Posted by Pete Stolcers on March 26
Posted 9:30 AM – The market took a pounding last week and the S&P 500 closed below the 200-day moving average on Friday. We expected to see a big bounce off of this level and we are getting one this morning. If the move had been meager, we would have probed for support. Given that we are up almost 40 points before the open, this looks like a capitulation low. Buy stocks on the open.
The potential trade war with China weighed on the market. I told you in my comments that Trump was using this threat to get China to the table. You can’t negotiate without leverage. China imposes stiff tariffs on US goods sold in their country and until recently the average tariff was over 17%. The Wall Street Journal reported that trade negotiations have been taking place over the weekend and the market likes the news.

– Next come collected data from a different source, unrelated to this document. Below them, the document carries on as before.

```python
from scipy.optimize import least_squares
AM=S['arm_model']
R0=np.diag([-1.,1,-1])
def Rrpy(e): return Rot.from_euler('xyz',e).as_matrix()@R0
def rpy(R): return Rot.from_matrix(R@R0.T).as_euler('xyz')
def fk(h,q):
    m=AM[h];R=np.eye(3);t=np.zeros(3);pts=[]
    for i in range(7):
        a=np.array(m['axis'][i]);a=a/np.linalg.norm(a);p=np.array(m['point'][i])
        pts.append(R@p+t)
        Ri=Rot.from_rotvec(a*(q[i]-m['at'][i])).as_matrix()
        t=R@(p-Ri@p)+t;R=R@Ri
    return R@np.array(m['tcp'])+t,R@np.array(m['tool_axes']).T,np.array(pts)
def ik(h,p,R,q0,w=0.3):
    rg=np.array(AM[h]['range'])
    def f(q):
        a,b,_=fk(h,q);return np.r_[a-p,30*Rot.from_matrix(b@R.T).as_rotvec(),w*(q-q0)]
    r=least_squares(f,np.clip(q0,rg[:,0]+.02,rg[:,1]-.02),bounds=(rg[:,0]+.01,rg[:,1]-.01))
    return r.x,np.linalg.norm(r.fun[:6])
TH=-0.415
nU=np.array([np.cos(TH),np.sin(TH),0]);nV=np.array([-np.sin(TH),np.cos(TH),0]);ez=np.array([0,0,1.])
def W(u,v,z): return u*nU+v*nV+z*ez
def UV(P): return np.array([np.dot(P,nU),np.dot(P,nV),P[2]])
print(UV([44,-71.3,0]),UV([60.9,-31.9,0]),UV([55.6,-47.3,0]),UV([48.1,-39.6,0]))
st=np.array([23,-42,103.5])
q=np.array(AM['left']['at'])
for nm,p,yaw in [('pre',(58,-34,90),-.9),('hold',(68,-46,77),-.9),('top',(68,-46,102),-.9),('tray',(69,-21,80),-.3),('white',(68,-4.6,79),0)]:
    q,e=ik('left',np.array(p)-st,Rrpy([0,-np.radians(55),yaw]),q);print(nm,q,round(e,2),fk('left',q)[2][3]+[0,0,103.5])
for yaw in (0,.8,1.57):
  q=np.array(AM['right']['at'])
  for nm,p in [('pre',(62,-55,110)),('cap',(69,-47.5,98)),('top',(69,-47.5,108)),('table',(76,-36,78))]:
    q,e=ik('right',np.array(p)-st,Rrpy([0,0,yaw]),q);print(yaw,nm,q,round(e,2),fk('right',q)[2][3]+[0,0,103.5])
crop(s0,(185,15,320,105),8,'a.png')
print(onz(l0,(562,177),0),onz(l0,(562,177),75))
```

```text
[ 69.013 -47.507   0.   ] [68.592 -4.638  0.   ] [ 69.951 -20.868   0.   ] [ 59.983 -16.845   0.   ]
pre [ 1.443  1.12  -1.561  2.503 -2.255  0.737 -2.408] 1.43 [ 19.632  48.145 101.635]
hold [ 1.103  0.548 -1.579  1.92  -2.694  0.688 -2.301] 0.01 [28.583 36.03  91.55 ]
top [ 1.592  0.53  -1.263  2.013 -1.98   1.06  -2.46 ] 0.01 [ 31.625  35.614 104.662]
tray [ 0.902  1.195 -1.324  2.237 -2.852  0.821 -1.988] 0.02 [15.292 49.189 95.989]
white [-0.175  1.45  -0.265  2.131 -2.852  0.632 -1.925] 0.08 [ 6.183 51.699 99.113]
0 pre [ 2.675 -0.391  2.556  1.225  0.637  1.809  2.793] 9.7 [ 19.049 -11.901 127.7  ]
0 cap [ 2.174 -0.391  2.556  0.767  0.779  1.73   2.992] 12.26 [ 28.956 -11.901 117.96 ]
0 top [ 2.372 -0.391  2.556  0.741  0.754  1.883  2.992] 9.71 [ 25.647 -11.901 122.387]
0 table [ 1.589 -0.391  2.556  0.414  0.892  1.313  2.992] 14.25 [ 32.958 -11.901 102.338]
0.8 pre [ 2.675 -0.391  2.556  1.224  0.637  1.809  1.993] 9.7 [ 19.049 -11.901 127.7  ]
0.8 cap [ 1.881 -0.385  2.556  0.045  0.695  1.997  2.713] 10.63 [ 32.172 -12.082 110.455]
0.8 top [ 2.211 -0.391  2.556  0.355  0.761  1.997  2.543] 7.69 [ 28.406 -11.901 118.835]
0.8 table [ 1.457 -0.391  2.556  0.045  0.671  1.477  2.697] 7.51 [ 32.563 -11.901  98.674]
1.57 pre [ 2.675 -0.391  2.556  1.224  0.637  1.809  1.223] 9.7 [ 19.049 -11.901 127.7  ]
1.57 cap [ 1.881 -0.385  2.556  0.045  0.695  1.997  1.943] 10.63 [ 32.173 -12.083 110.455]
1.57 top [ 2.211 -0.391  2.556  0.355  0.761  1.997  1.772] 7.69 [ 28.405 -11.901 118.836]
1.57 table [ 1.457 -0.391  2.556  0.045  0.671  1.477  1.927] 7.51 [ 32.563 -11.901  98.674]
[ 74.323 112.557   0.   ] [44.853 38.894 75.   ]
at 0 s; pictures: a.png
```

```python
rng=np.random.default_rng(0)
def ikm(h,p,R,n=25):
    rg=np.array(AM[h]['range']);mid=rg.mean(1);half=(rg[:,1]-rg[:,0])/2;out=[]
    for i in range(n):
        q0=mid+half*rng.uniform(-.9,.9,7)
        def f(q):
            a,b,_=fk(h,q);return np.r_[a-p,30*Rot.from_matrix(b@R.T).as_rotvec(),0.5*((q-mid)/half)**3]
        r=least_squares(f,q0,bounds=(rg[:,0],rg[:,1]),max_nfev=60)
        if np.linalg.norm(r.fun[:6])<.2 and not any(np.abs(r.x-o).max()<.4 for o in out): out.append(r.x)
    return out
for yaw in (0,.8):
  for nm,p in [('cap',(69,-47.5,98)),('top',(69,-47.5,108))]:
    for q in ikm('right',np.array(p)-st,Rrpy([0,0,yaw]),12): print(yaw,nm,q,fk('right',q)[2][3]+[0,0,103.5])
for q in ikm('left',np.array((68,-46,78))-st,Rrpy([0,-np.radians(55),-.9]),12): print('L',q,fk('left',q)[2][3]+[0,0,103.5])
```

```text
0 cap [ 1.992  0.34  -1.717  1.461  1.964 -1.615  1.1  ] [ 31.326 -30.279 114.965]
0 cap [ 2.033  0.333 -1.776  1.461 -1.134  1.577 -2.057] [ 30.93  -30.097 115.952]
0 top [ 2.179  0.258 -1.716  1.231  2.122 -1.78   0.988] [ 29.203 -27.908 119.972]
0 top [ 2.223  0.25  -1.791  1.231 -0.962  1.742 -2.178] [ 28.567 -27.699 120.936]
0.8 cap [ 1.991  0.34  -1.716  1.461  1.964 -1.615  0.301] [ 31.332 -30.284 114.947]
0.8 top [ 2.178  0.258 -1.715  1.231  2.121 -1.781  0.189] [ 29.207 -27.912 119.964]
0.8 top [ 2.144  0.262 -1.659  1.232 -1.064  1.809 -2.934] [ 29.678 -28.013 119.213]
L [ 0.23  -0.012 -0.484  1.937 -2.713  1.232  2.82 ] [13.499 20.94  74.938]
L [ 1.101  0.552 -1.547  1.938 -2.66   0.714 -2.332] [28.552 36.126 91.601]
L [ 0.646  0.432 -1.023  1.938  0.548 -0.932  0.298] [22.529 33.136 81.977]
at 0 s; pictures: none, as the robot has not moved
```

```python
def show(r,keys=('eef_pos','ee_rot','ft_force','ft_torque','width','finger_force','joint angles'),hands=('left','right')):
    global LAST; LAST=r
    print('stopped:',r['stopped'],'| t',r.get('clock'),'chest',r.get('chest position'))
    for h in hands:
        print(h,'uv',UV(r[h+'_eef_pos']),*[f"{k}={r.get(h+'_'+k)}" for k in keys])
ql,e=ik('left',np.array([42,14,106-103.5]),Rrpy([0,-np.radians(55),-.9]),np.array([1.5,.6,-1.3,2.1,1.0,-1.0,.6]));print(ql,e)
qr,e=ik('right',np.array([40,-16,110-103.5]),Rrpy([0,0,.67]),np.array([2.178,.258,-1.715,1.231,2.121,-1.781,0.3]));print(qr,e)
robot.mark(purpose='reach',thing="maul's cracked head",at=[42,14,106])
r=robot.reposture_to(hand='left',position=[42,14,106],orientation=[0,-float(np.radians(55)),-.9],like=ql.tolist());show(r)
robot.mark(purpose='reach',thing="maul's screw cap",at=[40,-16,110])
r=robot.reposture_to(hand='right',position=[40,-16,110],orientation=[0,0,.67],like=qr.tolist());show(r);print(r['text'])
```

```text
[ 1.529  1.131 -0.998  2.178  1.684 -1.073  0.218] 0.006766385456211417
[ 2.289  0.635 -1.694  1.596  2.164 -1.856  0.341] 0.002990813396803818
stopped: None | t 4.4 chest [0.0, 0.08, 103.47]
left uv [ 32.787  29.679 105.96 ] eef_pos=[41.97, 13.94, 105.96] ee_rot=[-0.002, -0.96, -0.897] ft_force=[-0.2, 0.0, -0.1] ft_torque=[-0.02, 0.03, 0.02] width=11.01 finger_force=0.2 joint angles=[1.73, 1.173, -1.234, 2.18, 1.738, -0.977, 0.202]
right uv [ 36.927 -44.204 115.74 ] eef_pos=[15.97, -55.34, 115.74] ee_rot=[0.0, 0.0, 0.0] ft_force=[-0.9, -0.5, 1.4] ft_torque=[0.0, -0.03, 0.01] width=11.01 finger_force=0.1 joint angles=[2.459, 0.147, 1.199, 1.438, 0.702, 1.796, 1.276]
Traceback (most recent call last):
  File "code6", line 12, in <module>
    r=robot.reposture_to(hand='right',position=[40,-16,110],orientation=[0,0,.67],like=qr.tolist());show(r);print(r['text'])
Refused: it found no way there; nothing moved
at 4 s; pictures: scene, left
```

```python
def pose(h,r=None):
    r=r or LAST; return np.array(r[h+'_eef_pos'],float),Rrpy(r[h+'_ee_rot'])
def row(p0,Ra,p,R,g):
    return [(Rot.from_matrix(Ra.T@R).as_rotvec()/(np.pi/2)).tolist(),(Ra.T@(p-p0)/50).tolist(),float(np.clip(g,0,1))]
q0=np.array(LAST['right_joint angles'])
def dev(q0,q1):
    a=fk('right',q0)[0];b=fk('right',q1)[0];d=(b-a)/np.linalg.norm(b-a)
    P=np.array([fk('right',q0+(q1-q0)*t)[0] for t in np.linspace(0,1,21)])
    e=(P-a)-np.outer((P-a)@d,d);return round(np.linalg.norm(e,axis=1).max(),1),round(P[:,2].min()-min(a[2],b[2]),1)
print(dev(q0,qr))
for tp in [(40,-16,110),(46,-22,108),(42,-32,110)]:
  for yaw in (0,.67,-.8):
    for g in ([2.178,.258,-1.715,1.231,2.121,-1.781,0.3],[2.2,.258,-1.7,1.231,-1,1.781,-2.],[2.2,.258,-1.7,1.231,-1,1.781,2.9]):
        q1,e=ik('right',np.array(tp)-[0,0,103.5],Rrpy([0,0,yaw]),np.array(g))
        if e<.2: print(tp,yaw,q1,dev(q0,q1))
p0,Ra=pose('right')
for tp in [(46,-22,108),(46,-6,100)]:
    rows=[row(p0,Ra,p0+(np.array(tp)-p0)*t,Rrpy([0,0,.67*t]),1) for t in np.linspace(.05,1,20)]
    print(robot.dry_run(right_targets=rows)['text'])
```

The US signed a trade deal with South Korea so progress is already being made.
The FOMC statement last week was longer-term hawkish. The Fed said that they might accelerate tightening in 2019. A lot can happen before then and they can change their mind. As far as 2018 is concerned, they only plan to hike two more times this year. That is dovish. Inflation (price and wage) will moderate in the next few months and the Fed has breathing room. An upward sloping yield curve is good for the market as long as economic growth remains strong and as long as inflation is moderate.
Good Friday is an exchange holiday and we won’t get the jobs report until April 6th. Economic releases have been very strong.
Earnings season is right around the corner and buyers will be engaged. The bid will be strong this week.
Swing traders need to buy stocks on the open today. The market will bounce off of the 200-day moving average and we will see follow-through for a few weeks. We were trying to buy the SPY last Friday but we ran out of time and it did not cross above $260 before the close. I would not buy calls that have an implied volatility above 35. Option premiums are rich and you need to sell put spreads and buy call spreads. You have to be short premium to make money on this bounce. From a longer-term perspective, my market bias has changed from bullish to neutral.
Day traders buy some stocks early and add on dips. Don’t wait too long. The price action should be very positive all day.
This is a capitulation low – get long.